From PhilPapers forum PhilPapers Surveys:

2009-12-13
Theism, Atheism, Agnosticism?
Reply to Noam Zohar
Theism can safely be taken to be the belief that God, as traditionally conceived by Jews, Christians and Muslims, exists. Atheism is the belief that theism is false. Indeed, some dictionaries go this way and in contexts like the survey the terms are unlikely to mislead.

But it is much harder to know what position ‘agnosticism’ denotes. It is often defined as the view that we cannot know whether theism or atheism is correct. Suppose I believe that theism is false, because I think all the evil and trouble in the world make theism’s truth so unlikely that disbelief is warranted. So I’m an atheist. But suppose I also believe that I cannot positively know that theism is false–I hold that we cannot positively know such things one way or the other. (There are, surely, things I'm entitled to believe that I don't know, e.g. that I won't be run over by a bus today.)
Then I’m also an agnostic, which seems wrong. Atheism and agnosticism are supposed to exclude one another.

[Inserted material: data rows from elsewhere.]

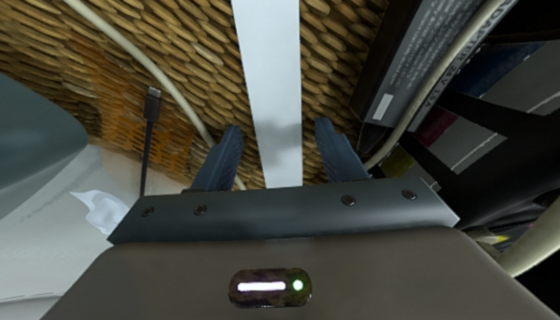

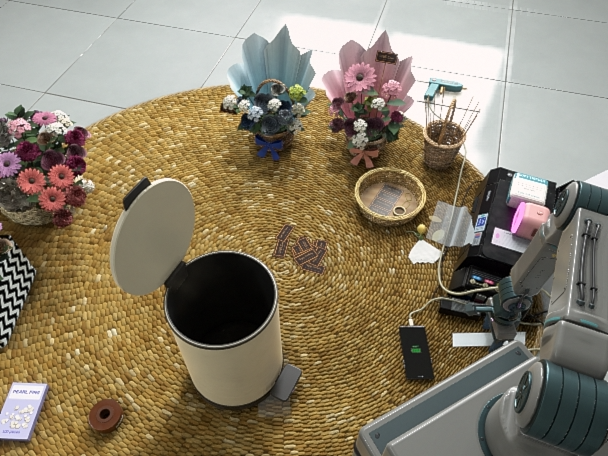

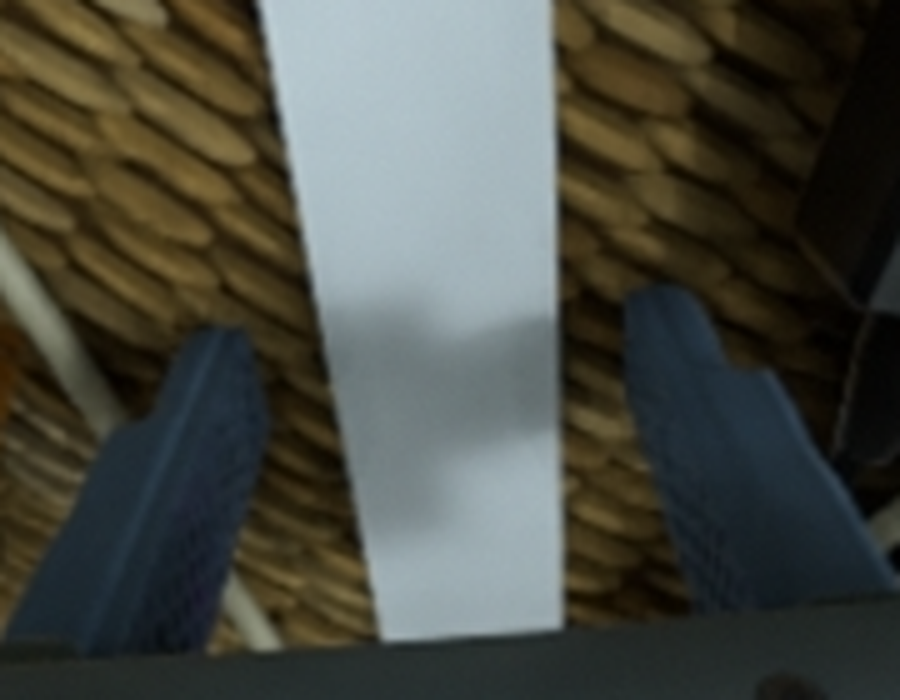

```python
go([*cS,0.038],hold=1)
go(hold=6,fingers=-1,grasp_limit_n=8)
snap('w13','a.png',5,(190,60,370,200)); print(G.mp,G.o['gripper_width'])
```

I believe this problem led Russell to say that he was an agnostic, while cautioning that his version of agnosticism would strike many people as atheism.

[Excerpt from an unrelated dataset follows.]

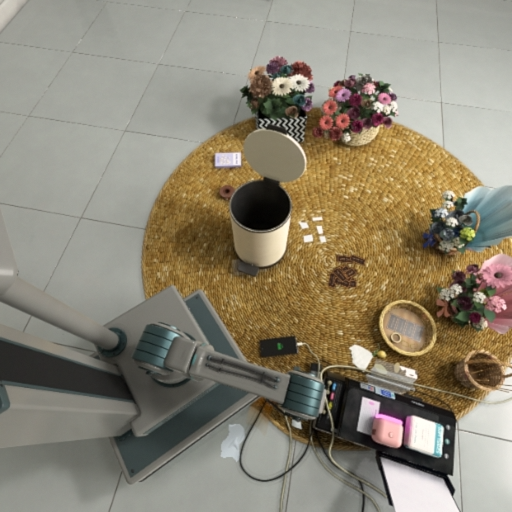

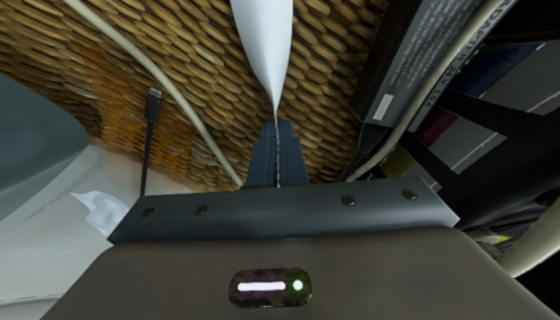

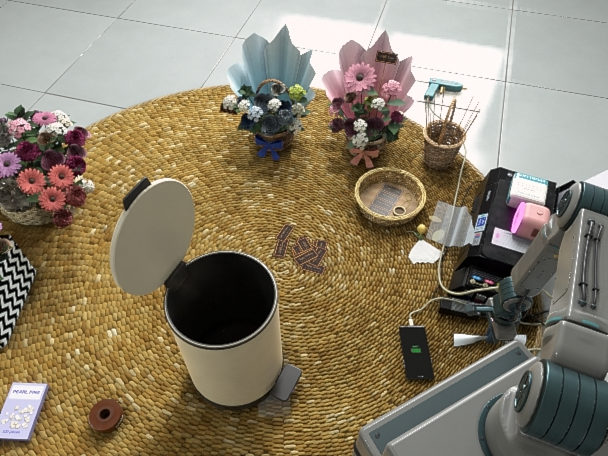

Or suppose that I have no opinion one way or another about these matters, but I don’t believe that we cannot know whether theism is true or false. Perhaps there are arguments in books somewhere that positively prove theism or perhaps prove atheism. Further, I can imagine events that, if they happened, would decide the matter. For example, suppose tomorrow morning the trumpet blows, the dead rise, and so on. That would settle things as far as I’m concerned. Then I am not an agnostic, even though I have no opinion one way or the other about theism, because I don’t believe that we cannot know that theism is true or false.

So it’s pretty unclear what agnosticism amounts to. One wants it to exclude theism and atheism, but on the standard definition, it doesn’t. Nor does it necessarily include people who have no opinion one way or another about religious matters.